Later on, I joined the head of the project through which I teach English, and another volunteer teacher for a forty-five minute cabride to Hay al-Ashr. This place is a whole different world than downtown Cairo. It's much more diverse; Sudanese, Somalis, and many other African migrants and refugees are interspersed among Egyptians. They live in dozens upon dozens of buildings that look exactly the same, built, I'm told, as government housing projects. In many of the windows there is no glass and many of the structures are far from finished and never will be. A burnt-out charter bus marks the right turn to the anonymous-looking apartment complex where we will be teaching this semester. The kids are younger this time around, in their mid- to late teens. I'll be teaching the highest level courses as I did in Ain Shams. After setting some things up and meeting some of the students, the three of us went to a small room with bright blue walls on the third floor of a building a few streets over from the "school". There my companions enjoyed Sudanese food. The ride back was on a bus rather than a taxi; my first experience with the dodgy public buses of Cairo. The seats were falling to pieces, stares and whispers ensued and continued the whole way back. At one point, an elderly man got on the bus and began shouting a recitation of the Qur'an, wandering up and down the center aisle. Every bump sent us nearly out of our seats with no handle or other means of bracing ourselves to be found. I didn't mind it though, but I fear I'll never be able to find my way to such a bus in the middle of Hay al-Asher at 9:45 PM. The only way you really know where the bus is going is from the shouts of a kid who stands in front. I could make out "Tahrir", so maybe I'll figure it all out eventually.
Once back, I made dinner and then hung out with Phil and Ross for a while–we went to get juice. Phil talked to me about the development class and how much he enjoys it and I edged ever closer to trying to switch out of psycho-social and into Migration and Development and fully commit to the Master's. I have looked into fellowship opportunities but would need to apply by March 1st which means I'll have to formally switch from the Diploma into the Master's ASAP. I plan to talk to Ray, the head of the program, today. I have Law in a couple of hours and then the CMRS seminar immediately after. Philip Rizk is coming to speak tonight about the situation in Gaza and his film, This Palestinian Life. It should be interesting and, I hope, an opportunity to hear more about the other blogger and activist, Diaa Gad, on whom there is very little information.

News:
New York Times article on the state of the freedom of speech in Egypt
Abbas indicates flexibility toward Hamas on eve of reconciliation meetings in Cairo
Egypt to send troops, police to Congo as part of UN peacekeeping mission

Tuesday, November 11, 2008

Lowered Ears and French Favors

So I thought ordering in from upscale restaurants was quite something, but this evening, I ordered in a haircut.
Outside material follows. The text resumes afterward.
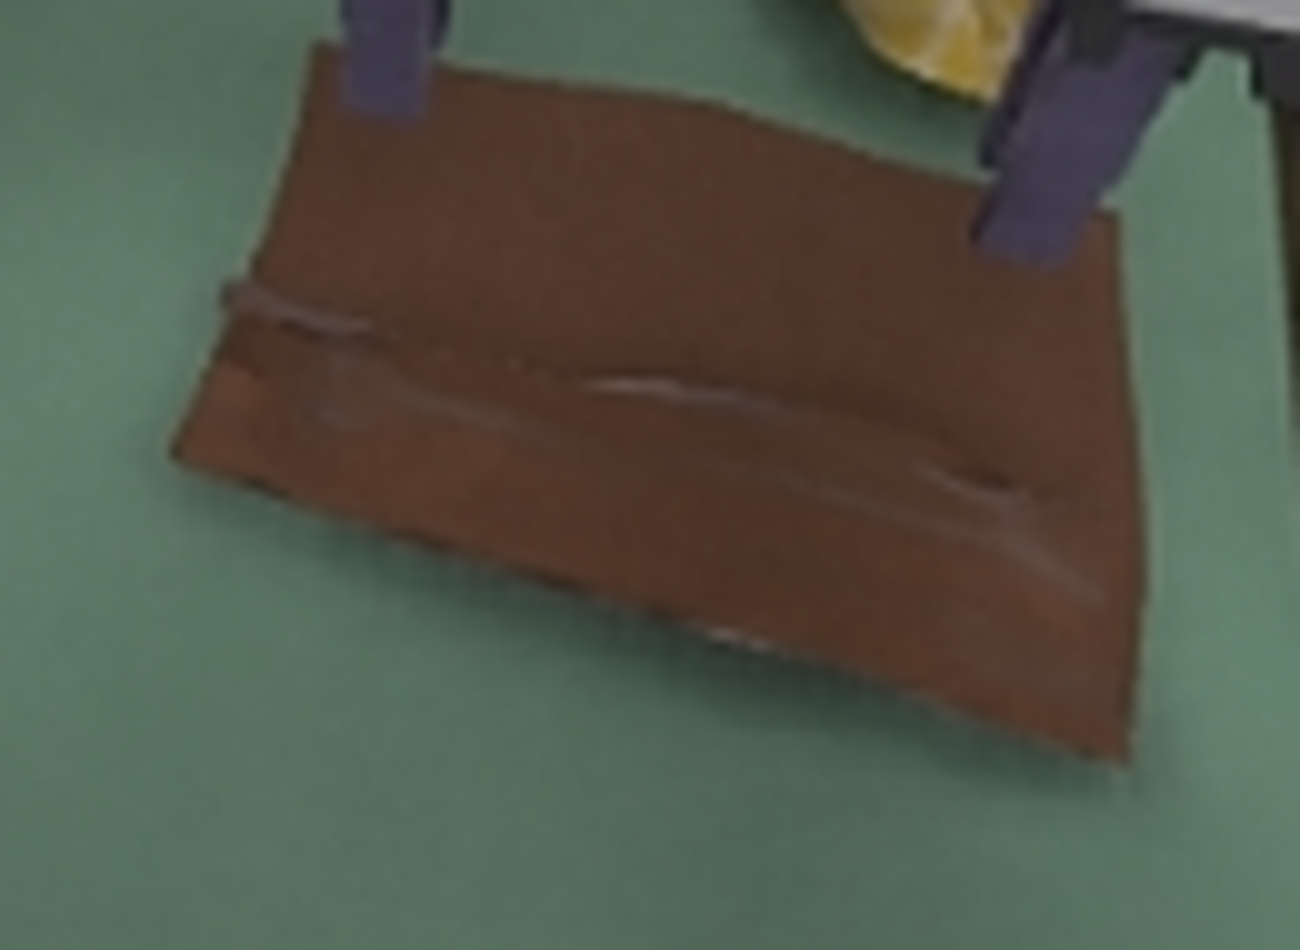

This wasn't a product of the Egyptian way of doing things (in which doctors still regularly make house calls and where you can order drugs sent to your door that aren't even available over the counter in the States), but rather the work of an acquaintance originally from Wisconsin. Now, those of you who know me well know that I'm finicky about my hair and rarely every pleased. I can only hope that the implicit trust I placed in my new friend is justified. My first few glances in the mirror revealed that nothing horrific had happened, but we'll see what I think tomorrow. As it is, I was rather impressed by the degree of professionalism.
Prior to my haircut, I'd been in Ain Shams where I spent the better part of two hours teaching about when to use "going to" and "will". My gosh, I have new-found respect for English teachers (including my mom). Tito, the one who's catching on the fastest, coaxed me into arriving early before class next Monday to give him a basic run-down on French. We'll see how that goes, ha! Teach French to an Arabic-speaking Sudanese guy in English in Egypt seems as though it could be an uphill battle. Later in the evening, during my haircut, I was also asked for a bit of French-tutoring.
The balmy weather (still in the 70s) and the teaching session lifted my otherwise stormy spirits. I'd been trapped in my apartment all day trying to assemble an annotated bibliography for one of my papers and got a case of cabin fever after about six hours. On my way to the metro, I wore the most impassive face I could muster, shoved in my earphones, and tried to ignore the world. Arriving at Tahrir Square, I passed an American couple trying to pleasantly turned down an obnoxiously persisent Egyptian man trying to get them to visit "his shop". As much as we talk about racism directly against Arabs, racism runs rampant here too. Egyptians on the whole are racist against black people, but also against whites. There's this view that we're these decadant infidels with gobs of money that can afford to be ripped off and therefore should be. I got into an argument with an unscrupulous cabdriver one night who asked me for twice the price an Egyptian would pay to go to my destination. I told him it was outrageously high and he didn't deny the price was high. Instead he goes, "but is it a problem for you?" suggesting that I could afford his inflated fare. Naturally, I found a more reasonable cab driver. Anyway, I left the American couple to fend for themselves after shooting them some sympathetic glances giving them an out to approach me if they wanted to. I next passed by a man getting his shoes shined in the street and contemplated how degrading shoe-shining is, or at least appears to be. I don't mean in places like George's shoeshine parlor in downtown Peoria, but rather where someone who is clearly impoverished is forced to bend over someone else's feet for a period of time attending to the shininess of their footwear. It is often the case that the shoe shinee here, be he a cop or a businessman, perches proudly and takes up as much space on the sidewalk as he can while this process takes place. Perhaps I'm not explaining it well, the site just struck me as off-putting and has the last several times I've beheld it.
On the way back from the metro, I went to get bread from a corner market only to find that, instead of whole wheat "Rich Bake" there was, in fact, a cat on the shelf. This was my second unexpected animal encounter of the evening, the first being in Ain Shams when walking to teach. As I passed an internet-café, an electronics shop, and a dry goods store of sorts, I suddenly found myself surrounded by goats. They were just sort of their, half-corralled, half-freely wandering among the cars and trucks. I don't ask questions anymore. Especially not questions like those inspired by the butcher shops in Ain Shams, such as, "Huh, that's an interesting tail on that carcass, I wonder what kind of animal that used to be?"

News:
Facebook activism in Egypt (with a video worth watching)
Egyptian president Mubarak visits Sudan
Egyptian woman killed by bulldozer while protesting the demolition of a home in Qena

Monday, November 3, 2008

English lessons and a Danish evictee

I've just gotten back from a few hours of teaching English to south Sudanese students in Ain Shams–my first official class session. Ok, the just part is was only true before I was dragged across the hall to be told some shocking news and after I had three squares of dark chocolate.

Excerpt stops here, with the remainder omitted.